An acute pancreatic attack causes symptoms including:
- Abdominal pain, which may radiate up the back
- Nausea and vomiting
- Fever
- Rapid heart rate
- Diarrhea
- Sweating
Chronic pancreatitis can have these symptoms as well, which causes significant reduction in pancreatic function and digestion, and blood sugar problems. In people with alcohol use disorder, acute pancreatitis often presents on top of a chronic pancreatitis (“acute on chronic”) and may in some cases lead to both localized and systemic complications including severe and life-threating medical conditions.
Kidneys
Binge drinking or chronic alcohol consumption can interfere with kidney function directly, or indirectly as a consequence of the effects of alcohol on other organs (e.g., alcohol-associated liver disease, alcohol-related hypertension, alcoholic cardiomyopathy).

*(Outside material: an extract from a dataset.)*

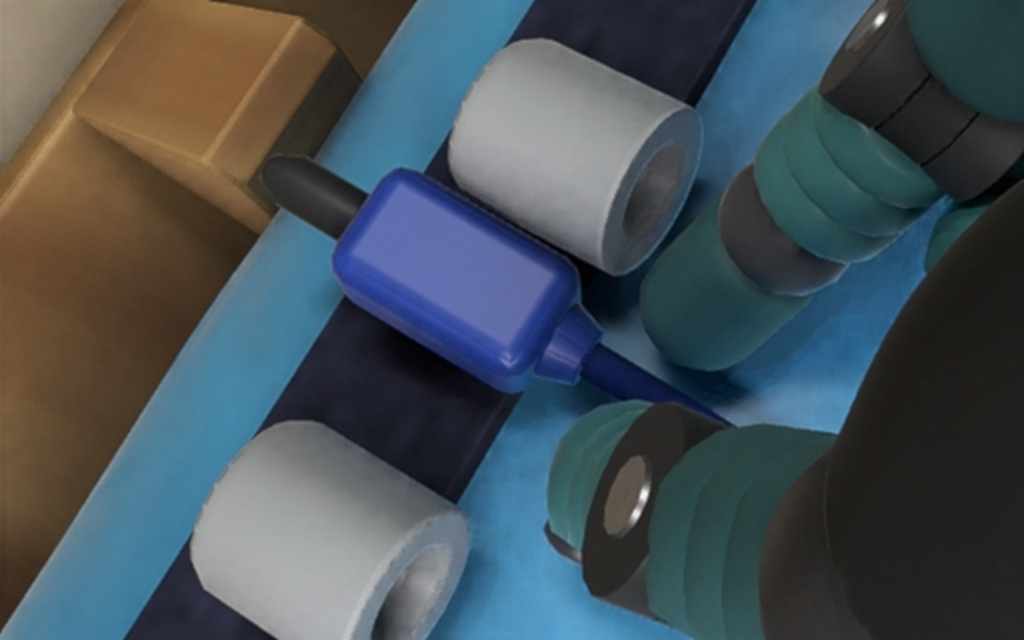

Normally the rate of blood flow through the kidneys is tightly controlled, so that plasma can be filtered and substances the body needs, such as electrolytes (electrically charged particles, or ions), can be reabsorbed under optimal circumstances. Advanced liver disease impairs this important balancing act, however, by either greatly augmenting or reducing the rates of plasma flow and filtration through a mass of capillaries called the glomeruli.
One of the main functions of the kidneys is to regulate both the volume and the composition of body fluid, including electrolytes, such as sodium, potassium, and chloride ions. However, alcohol can have the diuretic effect of increasing urine volume. This in turn can change the body’s fluid level and disturb the electrolyte balance.

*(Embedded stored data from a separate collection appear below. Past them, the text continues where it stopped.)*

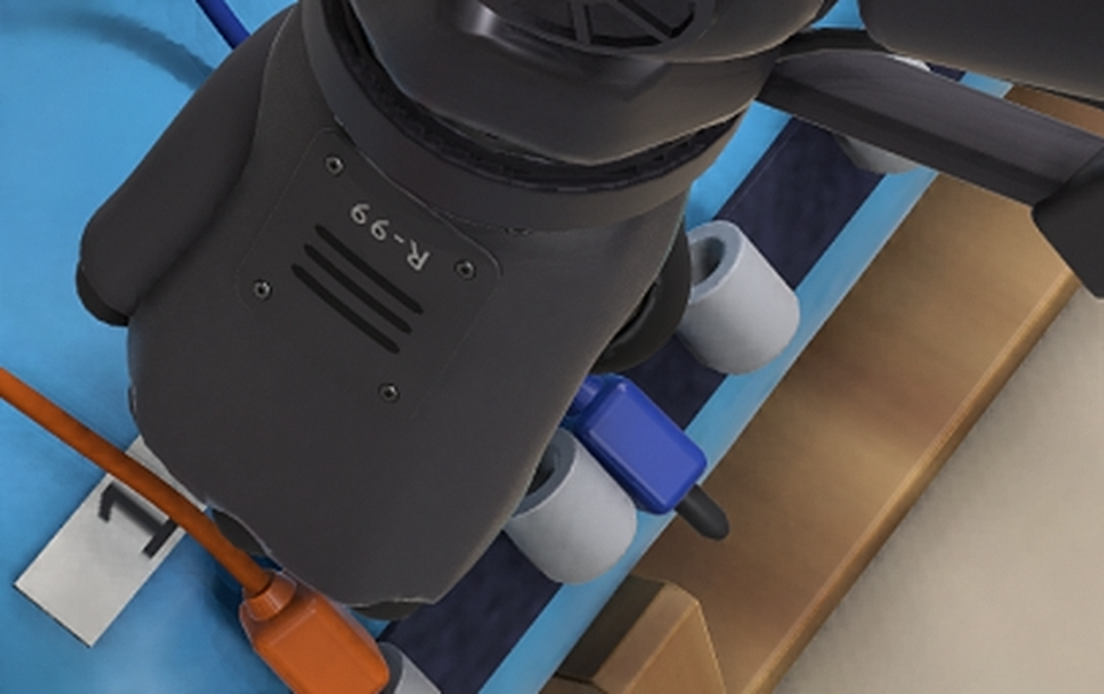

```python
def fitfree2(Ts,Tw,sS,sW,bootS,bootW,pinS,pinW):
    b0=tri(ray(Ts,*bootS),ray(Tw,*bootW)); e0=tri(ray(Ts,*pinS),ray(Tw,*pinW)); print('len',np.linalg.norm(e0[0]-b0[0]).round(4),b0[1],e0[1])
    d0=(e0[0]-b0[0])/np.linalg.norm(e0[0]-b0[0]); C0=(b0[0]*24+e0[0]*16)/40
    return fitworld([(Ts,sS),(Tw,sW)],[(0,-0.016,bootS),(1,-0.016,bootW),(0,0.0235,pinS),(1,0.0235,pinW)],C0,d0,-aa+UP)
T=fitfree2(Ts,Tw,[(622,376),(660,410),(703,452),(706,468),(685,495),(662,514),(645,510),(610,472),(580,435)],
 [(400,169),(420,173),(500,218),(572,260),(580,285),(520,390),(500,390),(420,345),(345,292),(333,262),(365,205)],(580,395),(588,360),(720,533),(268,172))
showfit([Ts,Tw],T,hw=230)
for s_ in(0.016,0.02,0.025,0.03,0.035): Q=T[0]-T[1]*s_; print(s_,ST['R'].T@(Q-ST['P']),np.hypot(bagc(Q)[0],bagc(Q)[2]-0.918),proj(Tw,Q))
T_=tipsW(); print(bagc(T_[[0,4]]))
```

Alcohol can augment urine flow within 20 minutes of consumption. As a result of urinary fluid losses, the concentration of electrolytes in blood serum increases. The mild dehydration that results likely contributes to hangover symptoms such as thirst, fatigue, and a headache. Research has not found a correlation between the extent of electrolyte disruptions and the severity of hangovers, or the impact of added electrolytes on hangover severity. In most people, the body will quickly restore electrolyte balance once the effects of alcohol subside. However, these changes can be profound in people with severe AUD, who may demonstrate clinical evidence of dehydration.